Während der CoV-Pandemie war immer öfter die Rede von einer Politikverdrossenheit vieler Österreicherinnen und Österreicher. Politikwissenschaftler Peter Filzmaier warnt jetzt davor, es nicht zu einer Demokratie-Verdrossenheit kommen zu lassen. Immerhin fünf Prozent der Bevölkerung – 300.000 Menschen – würden mit einer Diktatur sympathisieren.

„Die niedlich kleine Zahl fünf klingt nicht so schlimm, aber dass sind in absoluten Zahlen über 300.000 Menschen“, zeigt er auf. Weitere 20 Prozent der Bevölkerung, also Millionen, wären unter bestimmten Umständen anfällig für „‚politische Rattenfänger‘, ganz egal ob von undemokratisch ganz rechts oder ganz links“, betont Filzmaier.

„Wir müssen aufpassen, dass aus der oft besprochenen Politiker- oder Parteien-Verdrossenheit nicht auch eine Demokratie-Verdrossenheit wird“, gibt Filzmaier zu bedenken. Die Demokratie sei – als Langzeitlösung – mit mehr politischer Bildung durchaus zu retten, sagt er. Damit würden sich manche Populismen und Fake-News von vornherein erübrigen, weil man sie ganz einfach nicht alle glauben würde, meint Filzmaier.

Politik in der Vertrauenskrise

Die Regierenden werden vom Wähler abgestraft, wie man bei den Landtagswahlen in Niederösterreich oder Kärnten sehen konnte. Sprach man vor der Pandemie noch von einer Politikverdrossenheit, haben sich heute einige Bürgerinnen und Bürger bereits komplett vom System Politik abgewandt.
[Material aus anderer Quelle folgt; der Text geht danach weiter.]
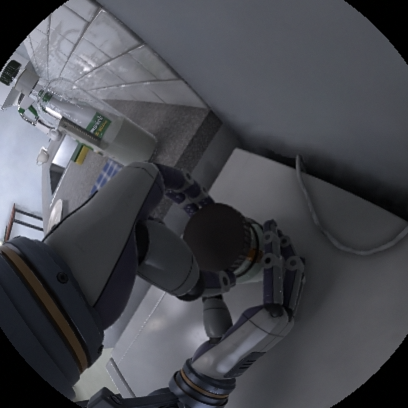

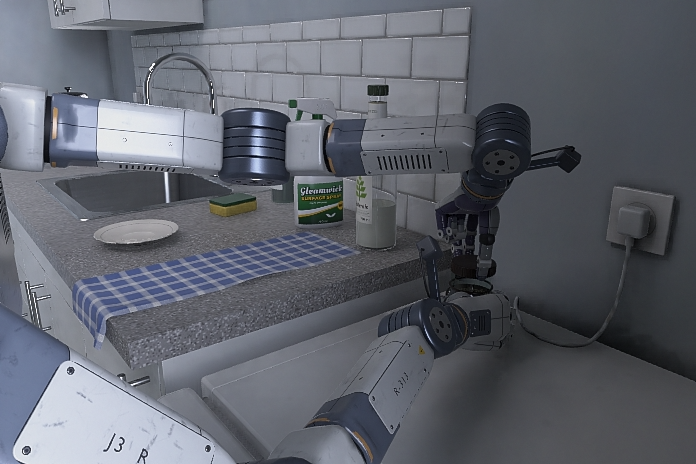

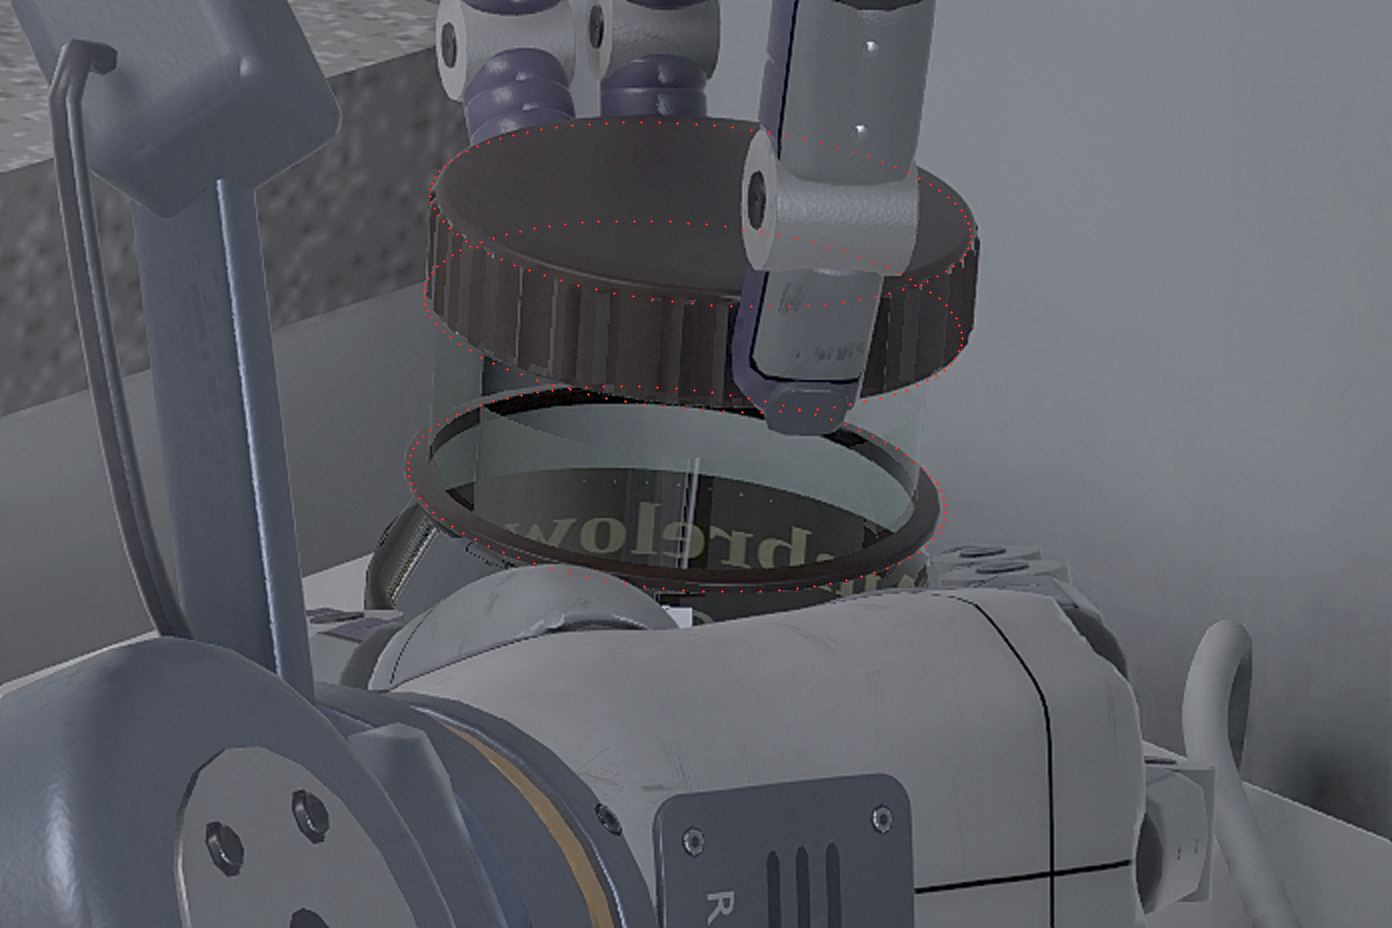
Regierung wird für Krisen mitverantwortlich gemacht

Viele Österreicherinnen und Österreicher machen die Politik mitverantwortlich für die gegenwärtigen Krisen. Auf Landesebene werden die Regierungen dementsprechend abgestraft, wie man an den Wahlen in Niederösterreich und Kärnten gesehen hat. „Die Politik hat in meinen Augen komplett versagt“, sagt beispielsweise Petra Langer aus Götzis. „Man hat die letzten drei Jahre einfach gesehen, was alles falsch läuft“, stellt sie fest.
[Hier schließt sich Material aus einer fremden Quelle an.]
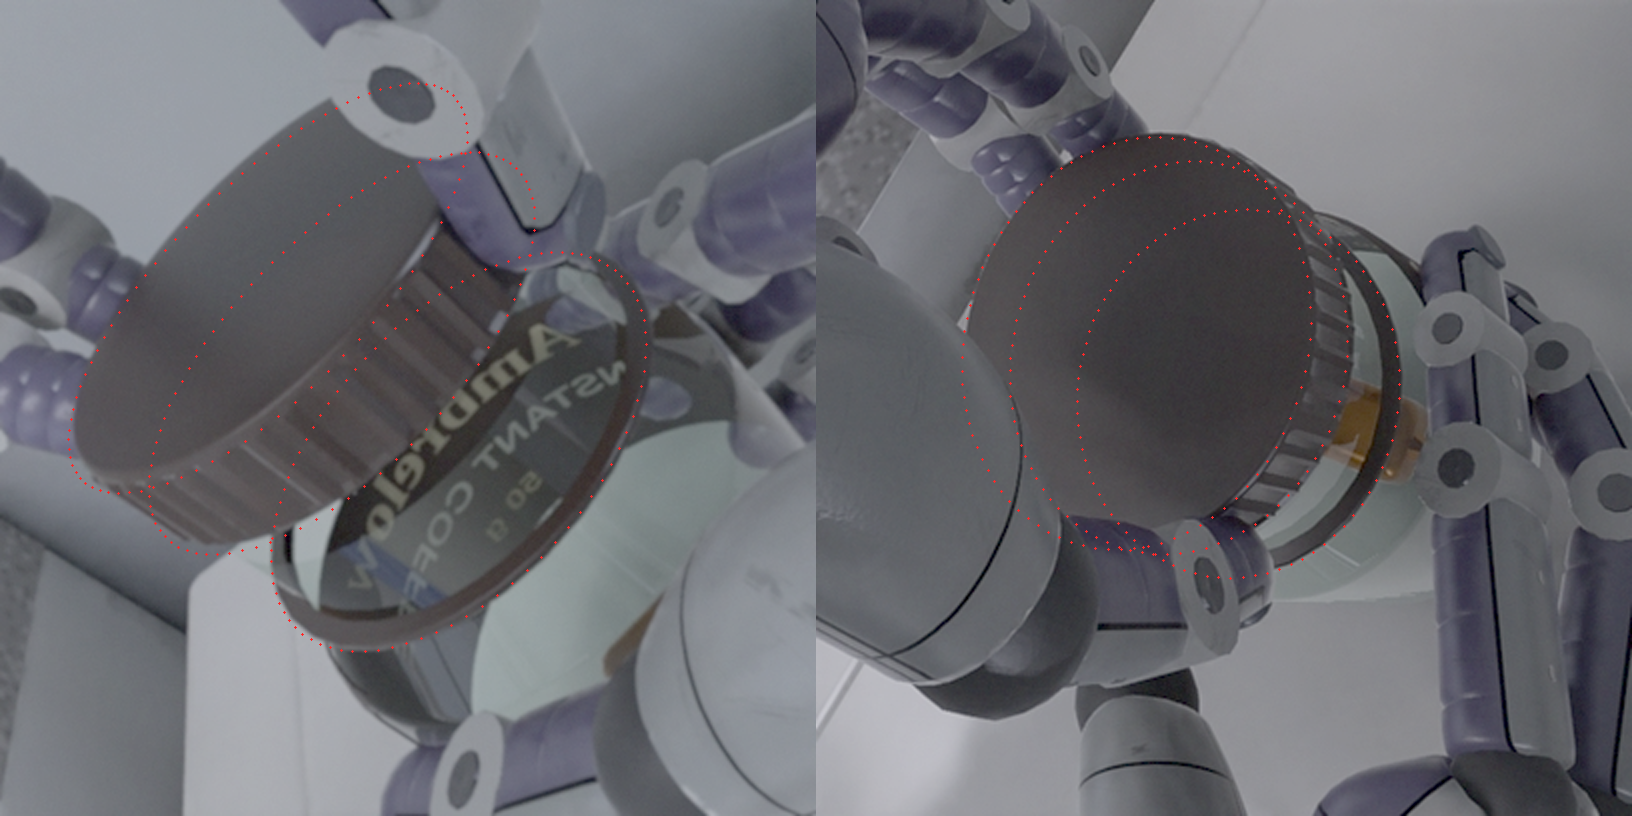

Christoph Riedelsperger aus Koblach hingegen nimmt die Regierung in Schutz: „Ich glaube, dass die CoV-Krise für die Politik auch ein sehr schwieriges Thema war“, meint er. Es sei einfach zu sagen, dass sie die Situation nicht gut gelöst hätten, wenn man nicht selbst an ihrer Stelle gewesen sei.

Viele Probleme lassen sich nicht von Österreich aus lösen

Filzmaier betont, dass es durchaus objektive Politikerinnen und Politiker in den Regierungen auf Bundes- und Landesebene gebe. Ein Problem sei allerdings, dass sich die derzeit präsenten „Hauptprobleme“ wie die Teuerung aufgrund einer internationalen Inflation, die Klimakrise oder der Angriffskrieg in der Ukraine nicht von Österreich oder gar von Vorarlberg aus lösen ließen. „Nur darf das umgekehrt nicht zur Pauschal-Ausrede werden, nach dem Motto ‚Wir können eh nichts tun‘“, betont er.

Teil des Problems sei auch, dass eine Partei oft nur deshalb gewählt werde, weil die anderen Parteien „noch schlimmer“ seien, sagt Filzmaier. „Man befeuert auch das Negativ-Image, denn kaum kommt in der eigenen Partei – egal welche Parteifarbe – ein Skandal auf, heißt es sofort: ‚Die anderen machen das ja auch.‘“, gibt er zu bedenken. „Das führt dazu, dass die Menschen verdrossen sind, weil sie keine Alternative sehen“, sagt er.

Filzmaier zur Vertrauenskrise

Politologe Peter Filzmaier erläutert angesichts des schwindenden Vertrauens in die Politik, wie unsere Demokratie weiter lebendig bleiben kann.

FPÖ profitiert vom „politischen Kurzzeitgedächtnis“

Parteien wie die FPÖ, die sich systemkritisch zeigen, sind derzeit wieder im Aufwind. „Die FPÖ profitiert natürlich vom politischen Kurzzeitgedächtnis“, schmunzelt Filzmaier. „Das Dilemma ist, dass scheinbar einfache Lösungen nicht immer funktionieren“, betont er. Deshalb sei die FPÖ auf Bundesebene immer an ihrer Regierungsbeteiligung gescheitert, die Regierungen seien vorzeitig zerbrochen und es habe Neuwahlen gegeben.

„Auch jetzt ist das die ‚Gretchenfrage‘. Zum Beispiel zu sagen, es gibt keine Russland-Sanktionen mehr, und dann haben wir sofort alle niedrigere Energiepreise und es gibt auch keine Teuerung mehr – so einfach funktioniert internationale Wirtschafts- und Währungspolitik leider nicht“, erklärt Filzmaier.